In deze tussenuitspraak van het College van Beroep voor het bedrijfsleven, gedateerd 30 januari 2024, wordt de intrekking van een subsidie op grond van de Regeling subsidie vaste lasten financiering COVID-19 (TVL) door de minister van Economische Zaken en Klimaat beoordeeld. De onderneming, aangeduid als [naam 1] B.V., had een subsidieaanvraag ingediend als MKB-onderneming, maar de minister heeft deze aanvraag ingetrokken op basis van de stelling dat de onderneming geen MKB-onderneming zou zijn. De minister baseerde zijn besluit op de verbondenheid van de onderneming met andere ondernemingen, waaronder [naam 4] B.V., en stelde dat de onderneming onjuiste gegevens had verstrekt bij de aanvraag.

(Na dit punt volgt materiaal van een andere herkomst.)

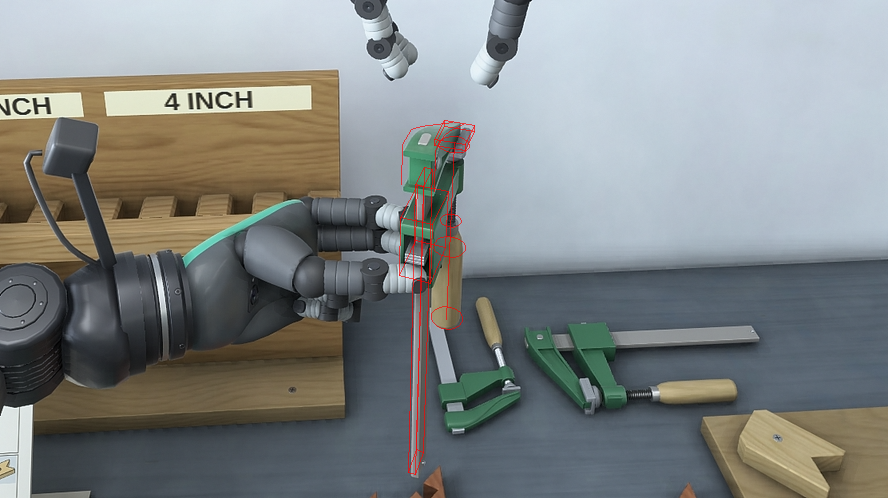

De onderneming heeft tegen het besluit van de minister bezwaar aangetekend en stelt dat de minister niet op de juiste gronden heeft gehandeld. De zitting vond plaats op 13 november 2023, waar de gemachtigden van zowel de onderneming als de minister aanwezig waren. Het College oordeelt dat de minister in zijn besluit niet voldoende heeft gemotiveerd waarom de onderneming geen MKB-onderneming zou zijn en dat de enkele verbondenheid met een andere onderneming niet automatisch leidt tot de conclusie dat de onderneming geen MKB-onderneming is. Het College heeft de minister opgedragen om binnen vier weken de gebreken in het bestreden besluit te herstellen of een nieuw besluit te nemen, waarbij de minister moet motiveren waarom de onderneming niet als MKB-onderneming kan worden aangemerkt.

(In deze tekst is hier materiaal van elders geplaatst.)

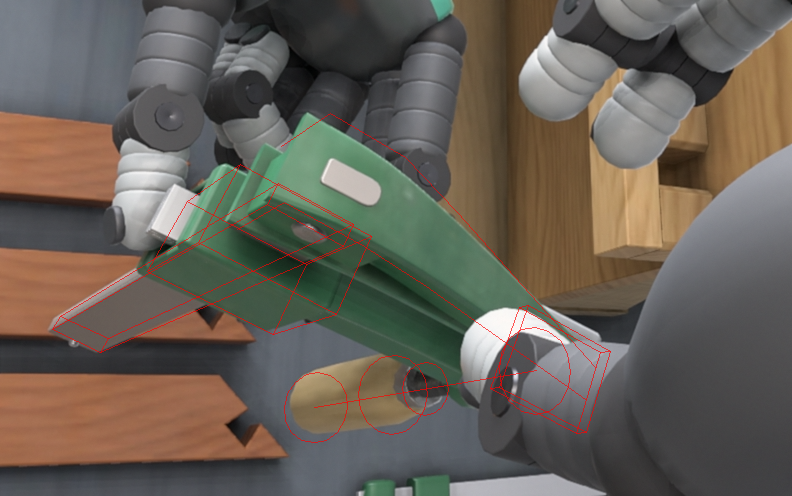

De uitspraak benadrukt het belang van zorgvuldigheid en motivering bij bestuursbesluiten, vooral in het kader van subsidies die bedoeld zijn om MKB-ondernemingen te ondersteunen tijdens de COVID-19-pandemie. Het College houdt verdere beslissingen aan tot de einduitspraak op het beroep, waarbij ook de proceskosten en het griffierecht aan de orde zullen komen.